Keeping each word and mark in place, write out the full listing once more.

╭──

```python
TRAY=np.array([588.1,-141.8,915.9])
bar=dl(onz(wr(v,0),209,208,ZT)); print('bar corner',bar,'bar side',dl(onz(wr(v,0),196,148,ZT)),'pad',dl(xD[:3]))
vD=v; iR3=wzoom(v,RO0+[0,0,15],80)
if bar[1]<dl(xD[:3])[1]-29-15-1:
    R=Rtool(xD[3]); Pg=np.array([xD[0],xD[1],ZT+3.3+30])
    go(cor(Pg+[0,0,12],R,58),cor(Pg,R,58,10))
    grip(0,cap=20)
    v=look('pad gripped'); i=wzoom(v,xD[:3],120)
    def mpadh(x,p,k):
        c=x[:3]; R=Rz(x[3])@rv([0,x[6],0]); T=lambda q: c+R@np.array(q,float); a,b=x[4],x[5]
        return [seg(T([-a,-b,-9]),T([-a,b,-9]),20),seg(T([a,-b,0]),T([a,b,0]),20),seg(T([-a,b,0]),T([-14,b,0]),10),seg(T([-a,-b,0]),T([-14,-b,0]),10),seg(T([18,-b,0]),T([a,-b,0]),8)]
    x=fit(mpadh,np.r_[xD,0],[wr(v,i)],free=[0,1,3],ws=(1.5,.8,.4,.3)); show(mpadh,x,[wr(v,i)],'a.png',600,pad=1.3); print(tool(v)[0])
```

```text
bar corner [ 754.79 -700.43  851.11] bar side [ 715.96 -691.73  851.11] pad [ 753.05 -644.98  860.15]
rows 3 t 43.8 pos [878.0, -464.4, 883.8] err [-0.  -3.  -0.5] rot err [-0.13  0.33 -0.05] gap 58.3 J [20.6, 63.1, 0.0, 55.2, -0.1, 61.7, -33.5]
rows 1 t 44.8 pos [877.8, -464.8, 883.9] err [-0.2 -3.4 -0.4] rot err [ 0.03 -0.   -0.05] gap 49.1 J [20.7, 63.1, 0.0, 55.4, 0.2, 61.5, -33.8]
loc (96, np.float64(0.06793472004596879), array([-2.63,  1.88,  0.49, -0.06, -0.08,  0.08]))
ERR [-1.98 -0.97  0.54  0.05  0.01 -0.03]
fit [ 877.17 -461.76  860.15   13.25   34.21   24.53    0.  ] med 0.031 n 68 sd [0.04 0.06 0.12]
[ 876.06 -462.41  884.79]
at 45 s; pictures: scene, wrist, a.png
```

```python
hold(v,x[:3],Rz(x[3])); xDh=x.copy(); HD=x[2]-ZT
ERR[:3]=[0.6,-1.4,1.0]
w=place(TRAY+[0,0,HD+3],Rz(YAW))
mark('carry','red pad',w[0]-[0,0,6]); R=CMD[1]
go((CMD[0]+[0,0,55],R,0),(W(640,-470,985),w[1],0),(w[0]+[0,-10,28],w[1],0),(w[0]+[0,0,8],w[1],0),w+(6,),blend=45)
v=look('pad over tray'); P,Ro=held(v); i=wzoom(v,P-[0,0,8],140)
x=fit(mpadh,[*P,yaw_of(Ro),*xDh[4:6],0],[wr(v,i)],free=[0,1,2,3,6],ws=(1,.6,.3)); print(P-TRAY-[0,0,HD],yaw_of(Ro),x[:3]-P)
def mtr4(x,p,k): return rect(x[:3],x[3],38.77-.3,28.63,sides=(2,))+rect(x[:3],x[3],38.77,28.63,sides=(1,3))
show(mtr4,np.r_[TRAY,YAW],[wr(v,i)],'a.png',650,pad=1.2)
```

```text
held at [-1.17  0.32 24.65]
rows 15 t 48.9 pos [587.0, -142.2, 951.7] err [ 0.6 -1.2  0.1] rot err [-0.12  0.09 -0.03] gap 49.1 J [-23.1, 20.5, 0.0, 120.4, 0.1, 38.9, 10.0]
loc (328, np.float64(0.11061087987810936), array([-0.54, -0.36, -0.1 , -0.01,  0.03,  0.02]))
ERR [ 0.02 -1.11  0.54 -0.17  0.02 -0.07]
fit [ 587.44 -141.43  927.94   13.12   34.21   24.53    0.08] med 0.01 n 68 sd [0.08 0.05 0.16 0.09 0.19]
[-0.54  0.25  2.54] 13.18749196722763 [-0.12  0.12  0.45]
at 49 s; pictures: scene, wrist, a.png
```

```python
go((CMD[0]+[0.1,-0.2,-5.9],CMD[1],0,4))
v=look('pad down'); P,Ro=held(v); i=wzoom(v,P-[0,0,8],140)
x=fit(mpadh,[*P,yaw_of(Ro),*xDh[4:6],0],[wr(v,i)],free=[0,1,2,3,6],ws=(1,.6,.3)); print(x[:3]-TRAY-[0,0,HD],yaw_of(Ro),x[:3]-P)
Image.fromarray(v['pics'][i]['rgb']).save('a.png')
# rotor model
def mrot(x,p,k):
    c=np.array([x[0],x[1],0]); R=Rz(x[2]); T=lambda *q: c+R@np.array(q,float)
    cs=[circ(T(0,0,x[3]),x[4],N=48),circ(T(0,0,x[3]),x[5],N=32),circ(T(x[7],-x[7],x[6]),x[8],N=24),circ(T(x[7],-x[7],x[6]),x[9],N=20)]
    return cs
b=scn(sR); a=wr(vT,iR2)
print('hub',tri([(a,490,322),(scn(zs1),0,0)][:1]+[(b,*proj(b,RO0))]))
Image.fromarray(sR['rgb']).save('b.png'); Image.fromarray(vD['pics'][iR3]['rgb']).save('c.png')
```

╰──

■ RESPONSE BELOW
```python
TRAY=np.array([588.1,-141.8,915.9])
bar=dl(onz(wr(v,0),209,208,ZT)); print('bar corner',bar,'bar side',dl(onz(wr(v,0),196,148,ZT)),'pad',dl(xD[:3]))
vD=v; iR3=wzoom(v,RO0+[0,0,15],80)
if bar[1]<dl(xD[:3])[1]-29-15-1:
    R=Rtool(xD[3]); Pg=np.array([xD[0],xD[1],ZT+3.3+30])
    go(cor(Pg+[0,0,12],R,58),cor(Pg,R,58,10))
    grip(0,cap=20)
    v=look('pad gripped'); i=wzoom(v,xD[:3],120)
    def mpadh(x,p,k):
        c=x[:3]; R=Rz(x[3])@rv([0,x[6],0]); T=lambda q: c+R@np.array(q,float); a,b=x[4],x[5]
        return [seg(T([-a,-b,-9]),T([-a,b,-9]),20),seg(T([a,-b,0]),T([a,b,0]),20),seg(T([-a,b,0]),T([-14,b,0]),10),seg(T([-a,-b,0]),T([-14,-b,0]),10),seg(T([18,-b,0]),T([a,-b,0]),8)]
    x=fit(mpadh,np.r_[xD,0],[wr(v,i)],free=[0,1,3],ws=(1.5,.8,.4,.3)); show(mpadh,x,[wr(v,i)],'a.png',600,pad=1.3); print(tool(v)[0])
```

```text
bar corner [ 754.79 -700.43  851.11] bar side [ 715.96 -691.73  851.11] pad [ 753.05 -644.98  860.15]
rows 3 t 43.8 pos [878.0, -464.4, 883.8] err [-0.  -3.  -0.5] rot err [-0.13  0.33 -0.05] gap 58.3 J [20.6, 63.1, 0.0, 55.2, -0.1, 61.7, -33.5]
rows 1 t 44.8 pos [877.8, -464.8, 883.9] err [-0.2 -3.4 -0.4] rot err [ 0.03 -0.   -0.05] gap 49.1 J [20.7, 63.1, 0.0, 55.4, 0.2, 61.5, -33.8]
loc (96, np.float64(0.06793472004596879), array([-2.63,  1.88,  0.49, -0.06, -0.08,  0.08]))
ERR [-1.98 -0.97  0.54  0.05  0.01 -0.03]
fit [ 877.17 -461.76  860.15   13.25   34.21   24.53    0.  ] med 0.031 n 68 sd [0.04 0.06 0.12]
[ 876.06 -462.41  884.79]
at 45 s; pictures: scene, wrist, a.png
```

```python
hold(v,x[:3],Rz(x[3])); xDh=x.copy(); HD=x[2]-ZT
ERR[:3]=[0.6,-1.4,1.0]
w=place(TRAY+[0,0,HD+3],Rz(YAW))
mark('carry','red pad',w[0]-[0,0,6]); R=CMD[1]
go((CMD[0]+[0,0,55],R,0),(W(640,-470,985),w[1],0),(w[0]+[0,-10,28],w[1],0),(w[0]+[0,0,8],w[1],0),w+(6,),blend=45)
v=look('pad over tray'); P,Ro=held(v); i=wzoom(v,P-[0,0,8],140)
x=fit(mpadh,[*P,yaw_of(Ro),*xDh[4:6],0],[wr(v,i)],free=[0,1,2,3,6],ws=(1,.6,.3)); print(P-TRAY-[0,0,HD],yaw_of(Ro),x[:3]-P)
def mtr4(x,p,k): return rect(x[:3],x[3],38.77-.3,28.63,sides=(2,))+rect(x[:3],x[3],38.77,28.63,sides=(1,3))
show(mtr4,np.r_[TRAY,YAW],[wr(v,i)],'a.png',650,pad=1.2)
```

```text
held at [-1.17  0.32 24.65]
rows 15 t 48.9 pos [587.0, -142.2, 951.7] err [ 0.6 -1.2  0.1] rot err [-0.12  0.09 -0.03] gap 49.1 J [-23.1, 20.5, 0.0, 120.4, 0.1, 38.9, 10.0]
loc (328, np.float64(0.11061087987810936), array([-0.54, -0.36, -0.1 , -0.01,  0.03,  0.02]))
ERR [ 0.02 -1.11  0.54 -0.17  0.02 -0.07]
fit [ 587.44 -141.43  927.94   13.12   34.21   24.53    0.08] med 0.01 n 68 sd [0.08 0.05 0.16 0.09 0.19]
[-0.54  0.25  2.54] 13.18749196722763 [-0.12  0.12  0.45]
at 49 s; pictures: scene, wrist, a.png
```

```python
go((CMD[0]+[0.1,-0.2,-5.9],CMD[1],0,4))
v=look('pad down'); P,Ro=held(v); i=wzoom(v,P-[0,0,8],140)
x=fit(mpadh,[*P,yaw_of(Ro),*xDh[4:6],0],[wr(v,i)],free=[0,1,2,3,6],ws=(1,.6,.3)); print(x[:3]-TRAY-[0,0,HD],yaw_of(Ro),x[:3]-P)
Image.fromarray(v['pics'][i]['rgb']).save('a.png')
# rotor model
def mrot(x,p,k):
    c=np.array([x[0],x[1],0]); R=Rz(x[2]); T=lambda *q: c+R@np.array(q,float)
    cs=[circ(T(0,0,x[3]),x[4],N=48),circ(T(0,0,x[3]),x[5],N=32),circ(T(x[7],-x[7],x[6]),x[8],N=24),circ(T(x[7],-x[7],x[6]),x[9],N=20)]
    return cs
b=scn(sR); a=wr(vT,iR2)
print('hub',tri([(a,490,322),(scn(zs1),0,0)][:1]+[(b,*proj(b,RO0))]))
Image.fromarray(sR['rgb']).save('b.png'); Image.fromarray(vD['pics'][iR3]['rgb']).save('c.png')
```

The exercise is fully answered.